Take as an example a vector v which is of type Boolean and has n elements. Based on this vector we build a variable array x of the same length of v , but from which only the indices corresponding with the non-zero elements of v are effectively variables.
With JuMP we could do something like this:
v = Bool[1, 1, 1, 0, 0, 1]
n = size(v,1)
@variable(model, x[i=1:n; v[i] != 0])
The problem for me with the interaction of this variable x in the model building. If we wanted to create the following objective function:
Throws the following: ERROR: DimensionMismatch(“first array has length 6 which does not match the length of the second, 4.”)
I would have expected for the variable to behave like a sparse array, with the “non-variable” entries of x as zeros. But x doesn’t exist instead of being 0.

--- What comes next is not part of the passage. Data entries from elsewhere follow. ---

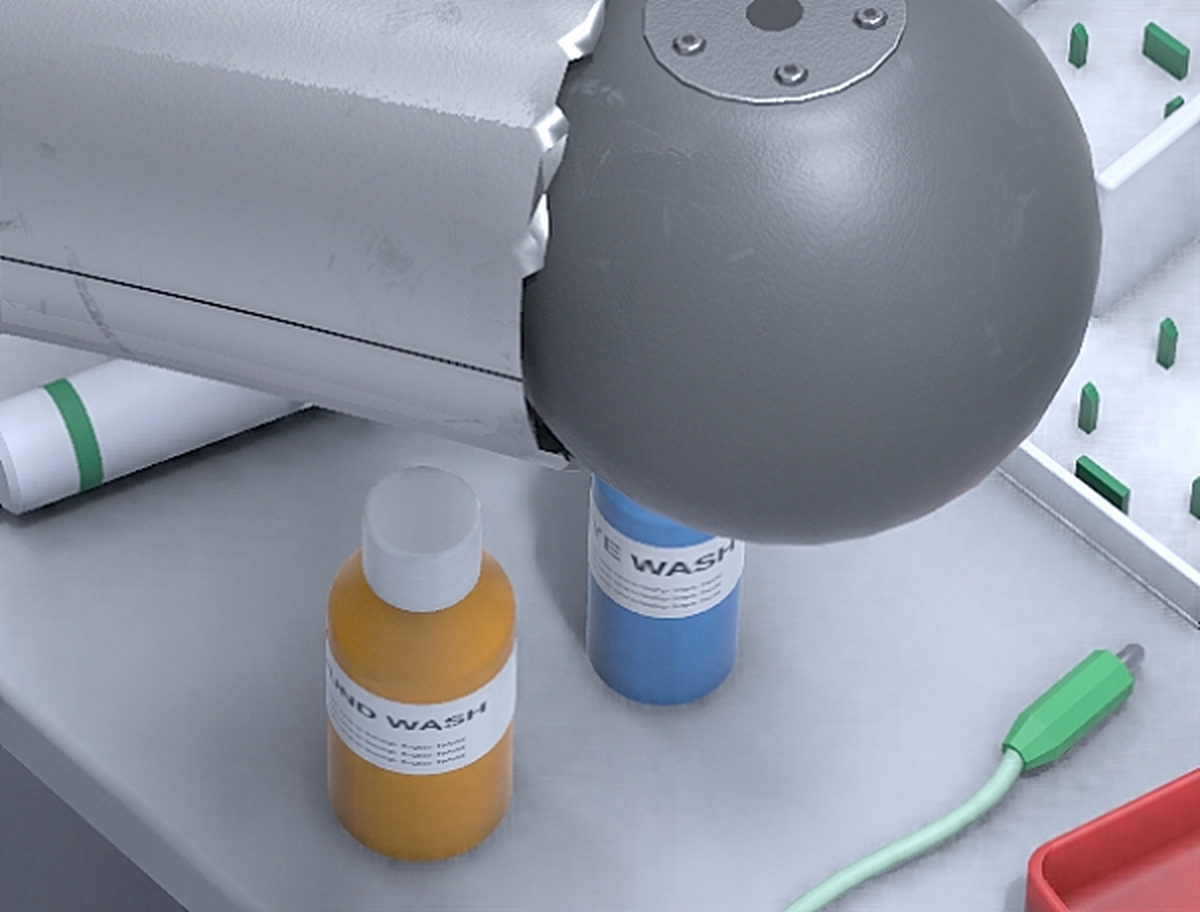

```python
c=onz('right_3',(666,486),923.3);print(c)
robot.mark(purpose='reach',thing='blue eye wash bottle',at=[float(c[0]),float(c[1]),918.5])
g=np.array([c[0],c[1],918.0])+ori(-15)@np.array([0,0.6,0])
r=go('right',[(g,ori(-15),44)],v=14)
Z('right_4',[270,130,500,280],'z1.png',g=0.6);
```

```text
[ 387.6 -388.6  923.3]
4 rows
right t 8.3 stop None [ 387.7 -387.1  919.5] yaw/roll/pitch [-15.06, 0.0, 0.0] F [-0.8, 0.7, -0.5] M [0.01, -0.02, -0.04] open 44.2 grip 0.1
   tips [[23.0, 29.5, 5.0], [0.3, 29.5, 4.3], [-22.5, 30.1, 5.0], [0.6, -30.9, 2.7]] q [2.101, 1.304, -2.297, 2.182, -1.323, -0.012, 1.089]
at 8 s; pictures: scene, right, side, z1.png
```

Is there any workaround to fill the empty entries with zeros? I would like to avoid for-loops, since the model I’m trying to build is already clearly written in Matrix-vector form (and is much more complex than the example).
I have to use sparse arrays (in particular from the SparseArrays stdlib, but also some custom array types) with JuMP all the time. I’m pleased to report that this works great, but unfortunately JuMP is still missing a lot of methods for making this convenient, in particular, last I checked it was missing pretty much all efficient sparse matrix multiplications. The good news is that the default methods aren’t always that bad, and it’s pretty easy to add more.
I keep intending to make PR’s to JuMP to make it more convenient to work with sparse variables. One of the things that has stopped me is that I’m not entirely clear on where in the JuMP API these would go.
Things that are needed include:
The aforementioned efficient multiplication methods
Perhaps some macros that simplify some expressions (e.g. there are some cases in which having a single multiplication with 3 arguments for a matrix multiplication is much more efficient than two separate multiplications).
Convenience functions for defining sparse variables (I often use one where I pass a binary matrix that specifies where the non-zero elements are).
Incorporating the sparse variable definitions into the existing macros.
@ExpandingMan the issue is that operations on Variables don’t preserve output types. So Variable + Variable isn’t a Variable. This contradicts widespread assumptions spread throughout base Julia code, e.g., Float64 + Float64 = Float64.
You can easily just do SparseArrays.findnz and then just make a loop that defines scalar JuMP variables and sticks them in a matrix.
Yes, I should have mentioned, that when you create the sparse variable matrices one should create matrices of GenericAffExpr, not of VariableRef. This works really well for linear problems, I’ve yet to work it out for quadratic problems.
To be honest, the last time I really looked at the JuMP sparse dictionary stuff I found it super annoying because they did not behave enough like normal AbstractArray in the cases I needed. Granted, it’s been a while since I did anything with these, so the situation may have improved.